The White House called for passage of the Right to Contraception Act in a statement Monday and warned that the outcome of the Dobbs Case “already had a devastating impact on women’s health and public health.”
“It will continue to have far-reaching implications that underscore the need to protect not only access to abortion, but access to reproductive health services more broadly,” the White House Office of Administration and Budget said. “Access to the full spectrum of reproductive health care — including all FDA-approved forms of birth control — is critical to millions of Americans, especially those living in states that ban or severely restrict abortion.”

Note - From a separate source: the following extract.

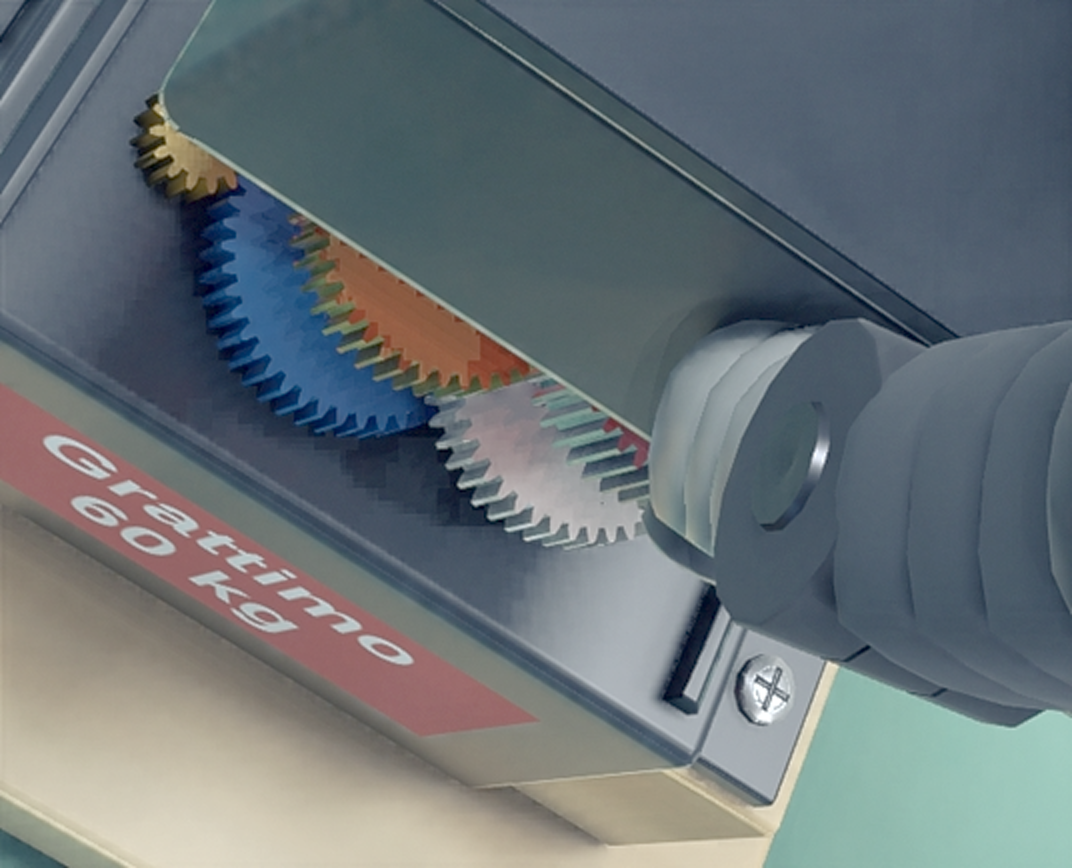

In his opinion in the Dobbs In that case, Justice Samuel Alito cited an “unfounded fear” that the right to marital equality and contraception would be threatened, arguing that the decision concerned only constitutional protections for abortion.
But state lawmakers and anti-abortion groups that have tried to ban abortion from the moment of conception could also lead to challenges with emergency contraception or intrauterine devices or IUDs, according to abortion-rights advocates and legal analysts.
Three of the judges who appealed the Obergefell judgment on marriage equality are still in court.
senator ted cruz also recently suggested that the upper skin The decision was “clearly wrong when it was decided”. And the recently adopted official platform of the Texas Republican Party opposes “gay marriages, regardless of state of origin.”
State laws banning same-sex marriage remain on the books in more than 30 states, despite the upper skin decision which she declared unconstitutional.
“We cannot take anything for granted,” said a statement from Democratic US Rep. Chris Pappas, the state’s first openly gay congressman. “I hope my colleagues on both sides of the aisle will listen to their constituents and defend each individual’s freedom to be themselves, to love who they choose and to marry the person of their choice.”